My impressions of this movie before I watched it:  I didn’t know anything about it. Even in preparing to watch it, I just new it was an old drama with Greta Garbo and the Barrymores.

Reality: Grand Hotel is apparently the first “all-star” movie made in Hollywood. Stars had carefully managed careers in those days, and it seems studios kept too many of their big names from appearing in movies together because theoretically they would sell more movie tickets. But then producer Irving Thalberg went ahead and made Grand Hotel with no less than five big stars, and the movie was a huge hit, changing everything.

Those five stars were Greta Garbo, Joan Crawford, Wallace Beery, and brothers Lionel and John Barrymore, who were appearing together for the first time.

All of those but Wallace Beery are very familiar names for me, but I actually can’t think of anything I’ve ever seen any of them in before, except for Lionel Barrymore in It’s a Wonderful Life–although I didn’t remember that until I looked it up. (Ironically, I just saw Wallace Beery in The Sea Hawk, which I watched for this series.) So watching Grand Hotel now was fascinating, to see all actors that I know were massive celebrities but whom I’m sort of clueless about, sharing the screen together.

Grand Hotel has got that sense of distance that one associates with 1930’s filmmaking–there are close-ups but relatively speaking we’re mostly in wide and mediums. That, plus the black and white cinematography, the somewhat slow and steady pace, the old-fashioned style and the lack of high-definition all help to make it a bit of effort for the audience to fully engage…but it was worth it to push through.

The characters are a fascinating lot whose varied motivations come together in a fascinating series of dramatic interactions. Garbo’s Grusinskaya is a bit on the outside of the group, but ebbing and flowing of relationship between the Baron, Kringelein, Flaemmchen and Preysing are all engrossing and I could watch their conversations all day.

Linking these four together is the way all of them are in one way or another concerned with money. Most of them want it and are willing to compromise themselves in various ways to get it–seeing just how far each character is willing (or unwilling) to go is where a lot of the interest in the story lies. The only one of the group with more than enough money is Kringelein, and this is only because he is supposed to die soon is thus spending everything he has living his final days in luxury. But even he almost loses his mind when he thinks he’s lost his wallet.

Standing truly apart from these concerns is Grusinskaya–for her, money is not an issue, but almost everything else is. Indeed she is the most miserable of all the characters, and her story the most devastating.

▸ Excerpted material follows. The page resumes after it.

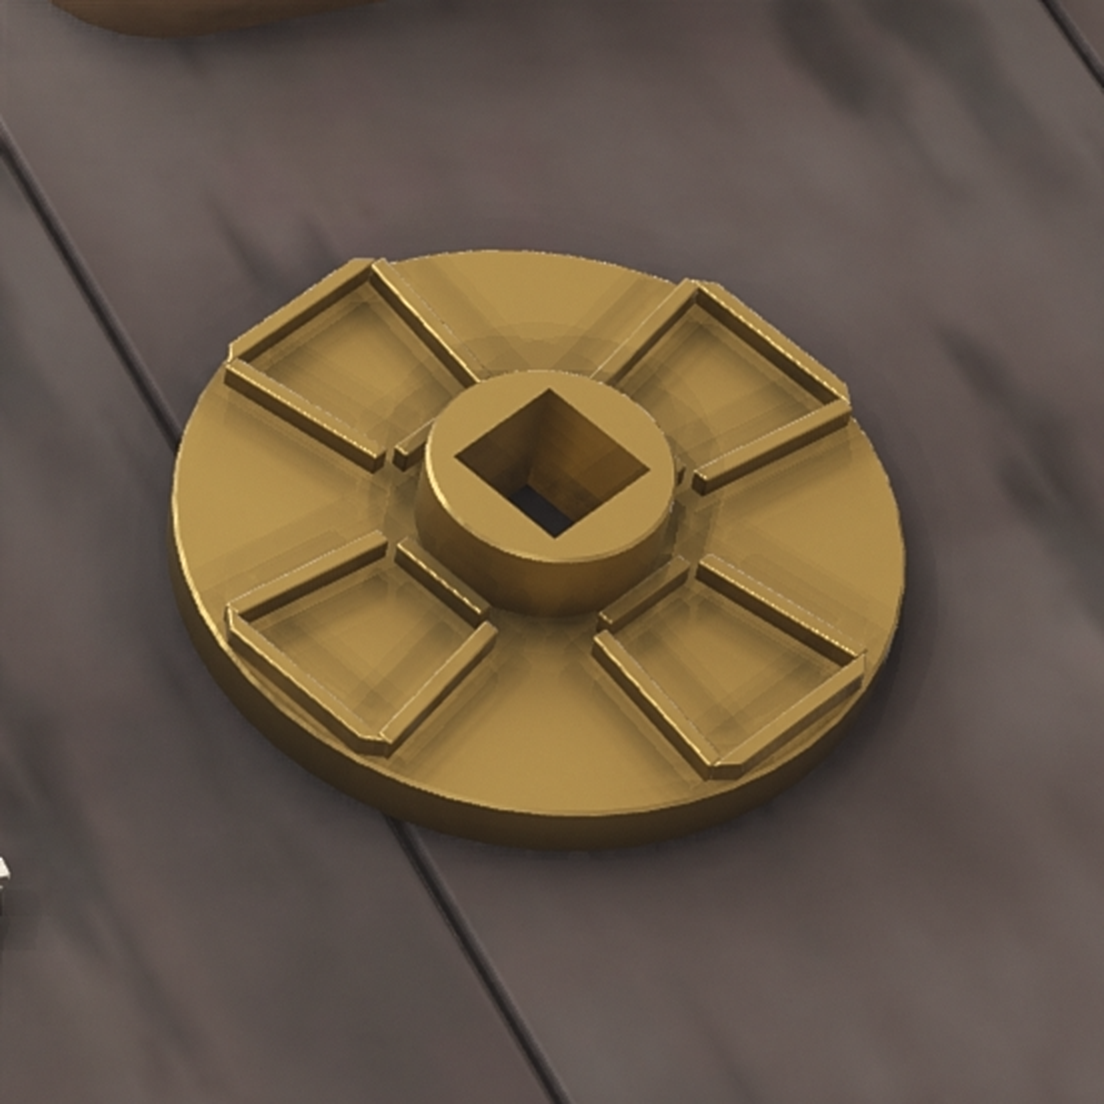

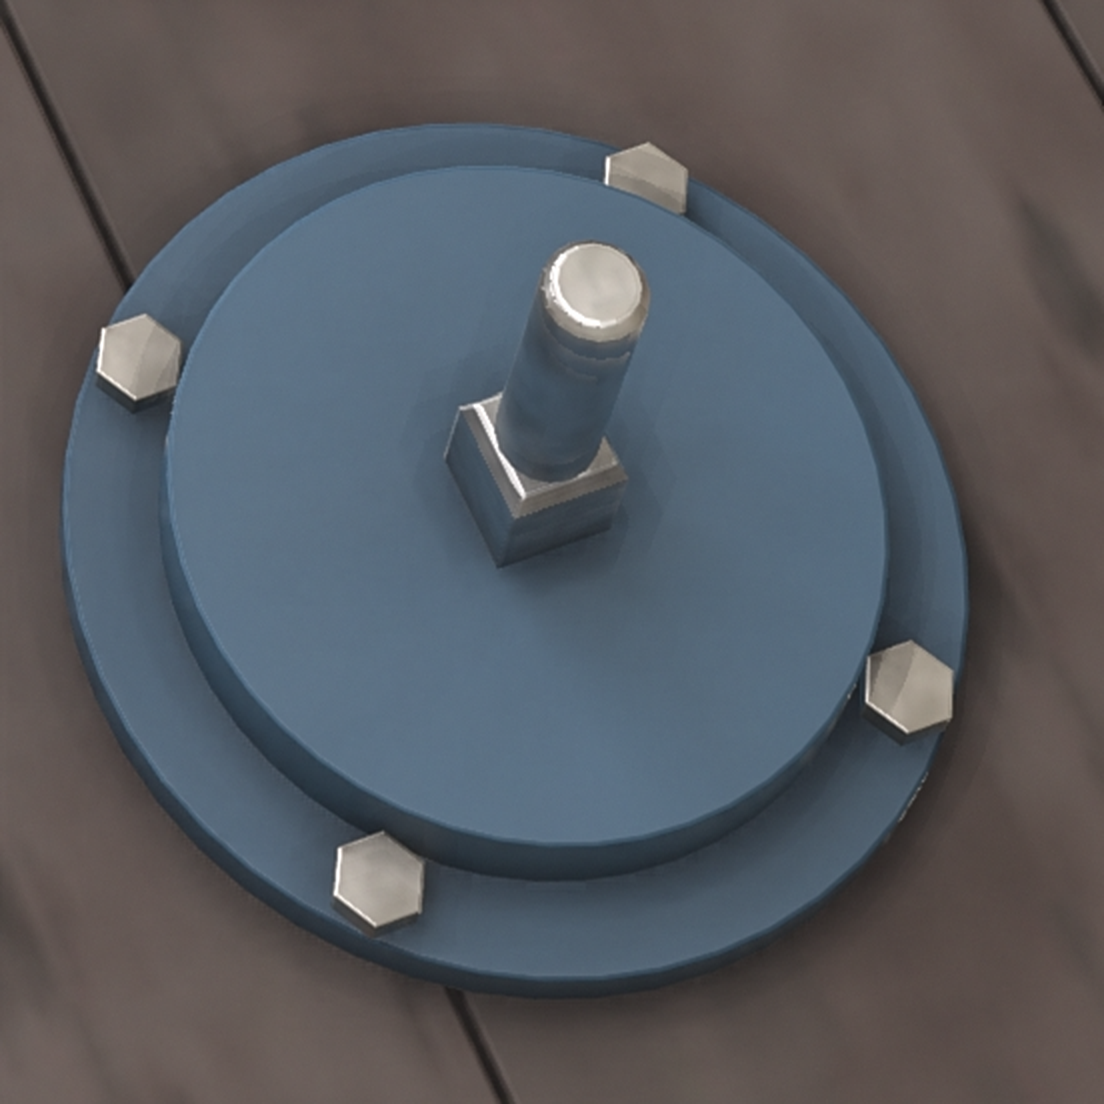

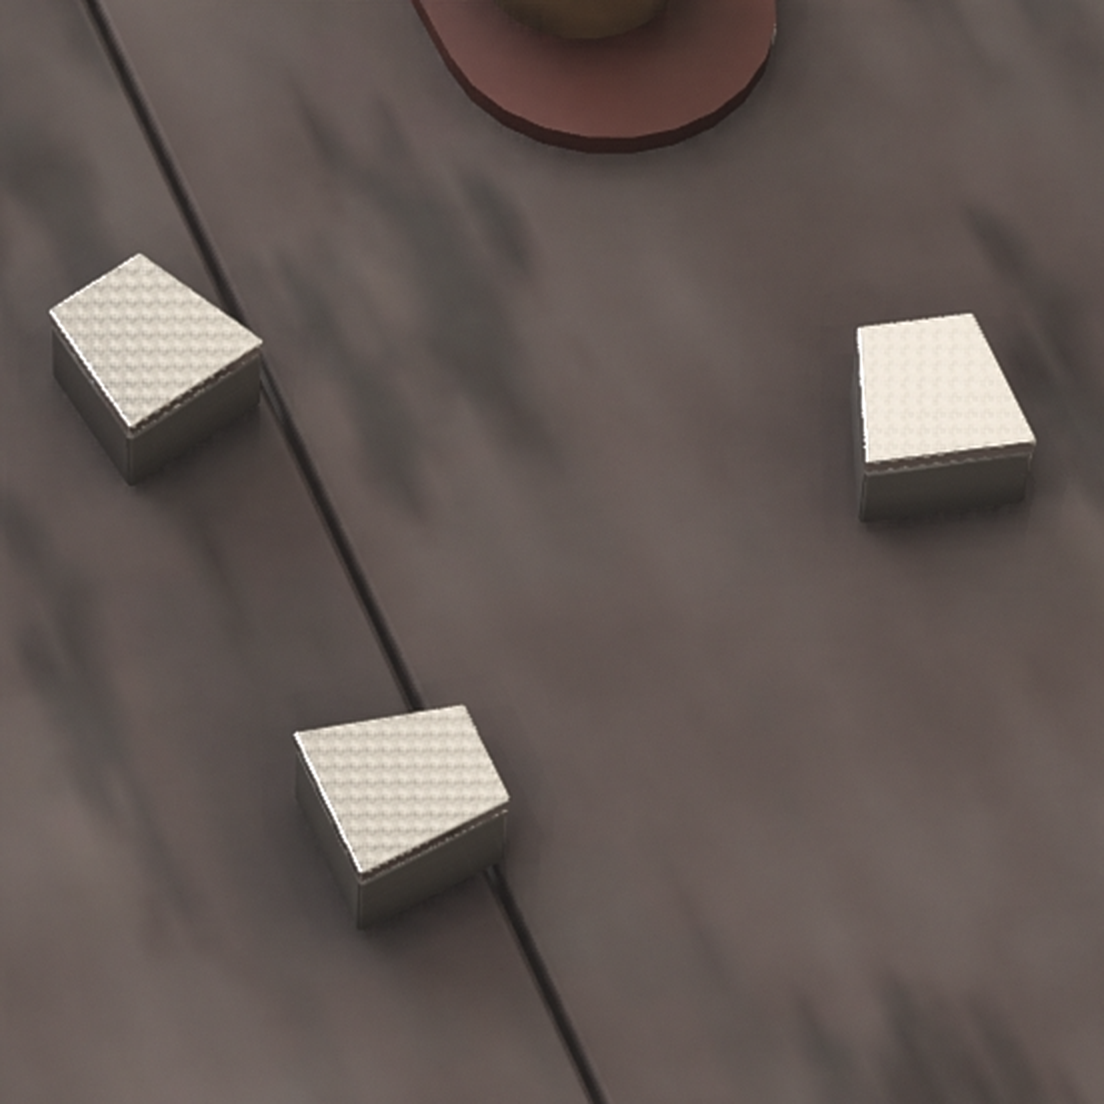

Her story only works if you accept the least believable even in the film, which is the way she and the Baron so abruptly and so deeply fall in love with other. But if you can accept that, then the whole story takes on a tragic quality. Eager to find a way to be with the dancer, the Baron desperately seeks money to pay off his debt to a criminals. This leads him back to his own criminal ways, which tragically cause him to run afoul of Preysing. The businessman’s own loss of money (and accompanying reputation) leads him to lash out and actually kill the Baron. It’s quite shocking (though not very well filmed) when this happens–one moment the Baron is there being our main character and the next he has fallen off-camera, dead.

When we go back to Grusinskaya, she is blissfully preparing for the rendezvouz, not suspecting the that her hopes have literally died. Everyone shields her from the news in the effort to just get her onto her next train, and in the end as she exits the hotel (and the film) we know that the terrible moment of discovering the truth still lies in front of her.

The cinematography is a quite fluid, considering the day, with a camera that moves around extensively to cover different bits of various well-timed conversations. The lobby set is impressively-realized, and there are good imagines both inside and outside the hotel that showcase how big this Grand Hotel really is.

The cast is excellent. As I said, most of these actors are knew to me even if they were household names back in the day. John Barrymore is the closest thing the movie has to a leading man and his grounded performance as the Baron anchors the whole film. Lionel Barrymore and Wallace Beery get to play much more extreme characters. Beery is suitably unlikable while Lionel Barrymore is highly sympathetic in a role that is sort of the opposite of his role in It’s a Wonderful Life. Joan Crawford, whose career was still on the way up apparently, is fantastic as the film’s relatively “normal” woman, at least when compared to Grusinskaya.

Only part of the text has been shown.